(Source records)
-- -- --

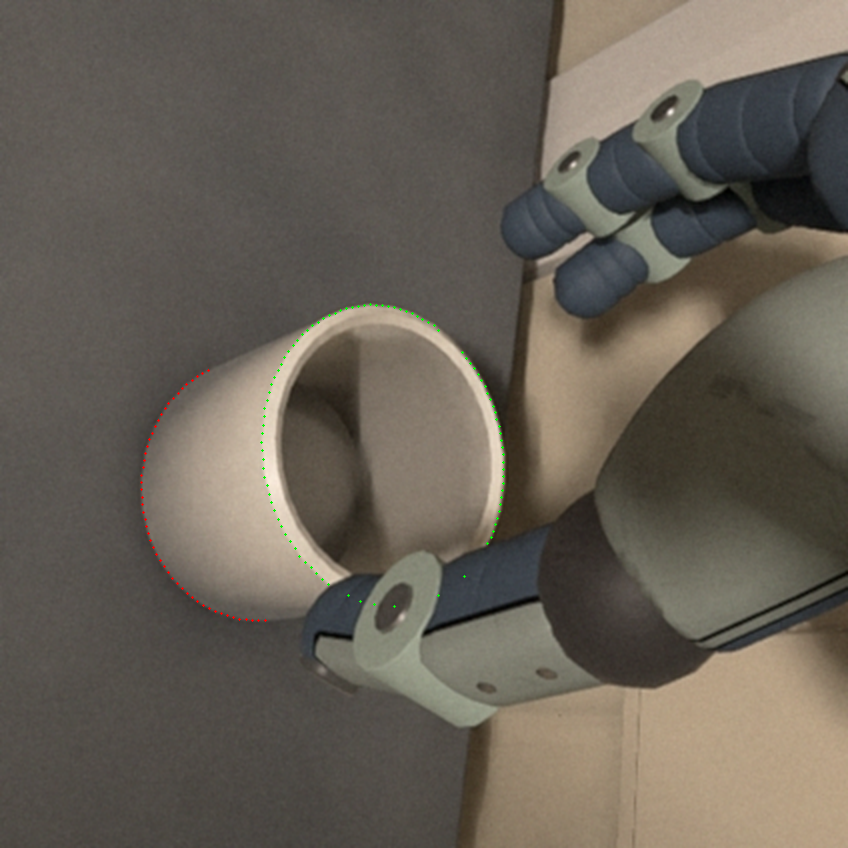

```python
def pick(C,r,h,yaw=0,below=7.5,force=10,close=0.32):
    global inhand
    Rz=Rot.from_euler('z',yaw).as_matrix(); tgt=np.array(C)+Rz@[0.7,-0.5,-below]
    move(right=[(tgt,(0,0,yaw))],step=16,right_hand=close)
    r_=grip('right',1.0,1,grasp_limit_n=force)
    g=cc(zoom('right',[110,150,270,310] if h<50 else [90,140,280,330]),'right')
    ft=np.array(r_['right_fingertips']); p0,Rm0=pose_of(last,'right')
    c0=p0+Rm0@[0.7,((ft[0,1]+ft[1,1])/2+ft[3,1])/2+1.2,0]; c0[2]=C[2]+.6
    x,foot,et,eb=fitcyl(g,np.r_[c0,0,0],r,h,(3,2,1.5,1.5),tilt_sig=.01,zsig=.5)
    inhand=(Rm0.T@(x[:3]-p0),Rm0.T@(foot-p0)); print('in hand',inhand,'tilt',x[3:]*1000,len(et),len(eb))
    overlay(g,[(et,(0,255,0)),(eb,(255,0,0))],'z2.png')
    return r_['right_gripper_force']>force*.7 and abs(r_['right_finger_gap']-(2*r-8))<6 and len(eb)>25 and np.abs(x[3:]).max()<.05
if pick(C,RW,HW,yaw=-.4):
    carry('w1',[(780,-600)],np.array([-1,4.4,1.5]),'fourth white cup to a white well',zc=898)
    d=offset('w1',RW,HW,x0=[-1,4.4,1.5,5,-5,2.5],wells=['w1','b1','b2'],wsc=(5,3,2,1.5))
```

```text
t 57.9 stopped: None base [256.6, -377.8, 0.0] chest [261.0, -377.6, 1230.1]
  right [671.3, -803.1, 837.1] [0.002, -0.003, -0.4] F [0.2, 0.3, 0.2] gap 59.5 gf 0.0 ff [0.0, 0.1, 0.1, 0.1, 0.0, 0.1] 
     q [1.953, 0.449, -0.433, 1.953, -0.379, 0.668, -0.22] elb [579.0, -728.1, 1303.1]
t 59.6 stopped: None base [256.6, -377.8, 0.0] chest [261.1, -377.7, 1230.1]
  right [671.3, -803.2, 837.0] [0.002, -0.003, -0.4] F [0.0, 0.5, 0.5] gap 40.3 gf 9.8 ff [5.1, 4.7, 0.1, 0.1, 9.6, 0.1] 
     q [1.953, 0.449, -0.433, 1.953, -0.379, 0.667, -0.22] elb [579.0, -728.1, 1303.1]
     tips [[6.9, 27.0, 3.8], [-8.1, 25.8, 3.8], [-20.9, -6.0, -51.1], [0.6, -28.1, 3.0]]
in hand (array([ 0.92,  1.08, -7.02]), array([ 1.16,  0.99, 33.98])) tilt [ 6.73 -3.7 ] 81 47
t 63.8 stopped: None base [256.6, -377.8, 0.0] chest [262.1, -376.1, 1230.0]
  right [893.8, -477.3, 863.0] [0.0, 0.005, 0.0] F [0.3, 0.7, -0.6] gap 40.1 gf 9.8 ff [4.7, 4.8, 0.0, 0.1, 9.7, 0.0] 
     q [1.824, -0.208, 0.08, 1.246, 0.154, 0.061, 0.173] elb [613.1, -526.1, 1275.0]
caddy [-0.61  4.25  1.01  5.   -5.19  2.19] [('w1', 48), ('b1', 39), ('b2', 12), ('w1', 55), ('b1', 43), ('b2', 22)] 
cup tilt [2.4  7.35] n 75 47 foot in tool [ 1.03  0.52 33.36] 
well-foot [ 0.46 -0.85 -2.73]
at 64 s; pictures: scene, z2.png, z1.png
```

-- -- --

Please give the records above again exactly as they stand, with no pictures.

```python
def pick(C,r,h,yaw=0,below=7.5,force=10,close=0.32):
    global inhand
    Rz=Rot.from_euler('z',yaw).as_matrix(); tgt=np.array(C)+Rz@[0.7,-0.5,-below]
    move(right=[(tgt,(0,0,yaw))],step=16,right_hand=close)
    r_=grip('right',1.0,1,grasp_limit_n=force)
    g=cc(zoom('right',[110,150,270,310] if h<50 else [90,140,280,330]),'right')
    ft=np.array(r_['right_fingertips']); p0,Rm0=pose_of(last,'right')
    c0=p0+Rm0@[0.7,((ft[0,1]+ft[1,1])/2+ft[3,1])/2+1.2,0]; c0[2]=C[2]+.6
    x,foot,et,eb=fitcyl(g,np.r_[c0,0,0],r,h,(3,2,1.5,1.5),tilt_sig=.01,zsig=.5)
    inhand=(Rm0.T@(x[:3]-p0),Rm0.T@(foot-p0)); print('in hand',inhand,'tilt',x[3:]*1000,len(et),len(eb))
    overlay(g,[(et,(0,255,0)),(eb,(255,0,0))],'z2.png')
    return r_['right_gripper_force']>force*.7 and abs(r_['right_finger_gap']-(2*r-8))<6 and len(eb)>25 and np.abs(x[3:]).max()<.05
if pick(C,RW,HW,yaw=-.4):
    carry('w1',[(780,-600)],np.array([-1,4.4,1.5]),'fourth white cup to a white well',zc=898)
    d=offset('w1',RW,HW,x0=[-1,4.4,1.5,5,-5,2.5],wells=['w1','b1','b2'],wsc=(5,3,2,1.5))
```

```text
t 57.9 stopped: None base [256.6, -377.8, 0.0] chest [261.0, -377.6, 1230.1]
  right [671.3, -803.1, 837.1] [0.002, -0.003, -0.4] F [0.2, 0.3, 0.2] gap 59.5 gf 0.0 ff [0.0, 0.1, 0.1, 0.1, 0.0, 0.1] 
     q [1.953, 0.449, -0.433, 1.953, -0.379, 0.668, -0.22] elb [579.0, -728.1, 1303.1]
t 59.6 stopped: None base [256.6, -377.8, 0.0] chest [261.1, -377.7, 1230.1]
  right [671.3, -803.2, 837.0] [0.002, -0.003, -0.4] F [0.0, 0.5, 0.5] gap 40.3 gf 9.8 ff [5.1, 4.7, 0.1, 0.1, 9.6, 0.1] 
     q [1.953, 0.449, -0.433, 1.953, -0.379, 0.667, -0.22] elb [579.0, -728.1, 1303.1]
     tips [[6.9, 27.0, 3.8], [-8.1, 25.8, 3.8], [-20.9, -6.0, -51.1], [0.6, -28.1, 3.0]]
in hand (array([ 0.92,  1.08, -7.02]), array([ 1.16,  0.99, 33.98])) tilt [ 6.73 -3.7 ] 81 47
t 63.8 stopped: None base [256.6, -377.8, 0.0] chest [262.1, -376.1, 1230.0]
  right [893.8, -477.3, 863.0] [0.0, 0.005, 0.0] F [0.3, 0.7, -0.6] gap 40.1 gf 9.8 ff [4.7, 4.8, 0.0, 0.1, 9.7, 0.0] 
     q [1.824, -0.208, 0.08, 1.246, 0.154, 0.061, 0.173] elb [613.1, -526.1, 1275.0]
caddy [-0.61  4.25  1.01  5.   -5.19  2.19] [('w1', 48), ('b1', 39), ('b2', 12), ('w1', 55), ('b1', 43), ('b2', 22)] 
cup tilt [2.4  7.35] n 75 47 foot in tool [ 1.03  0.52 33.36] 
well-foot [ 0.46 -0.85 -2.73]
at 64 s; pictures: scene, z2.png, z1.png
```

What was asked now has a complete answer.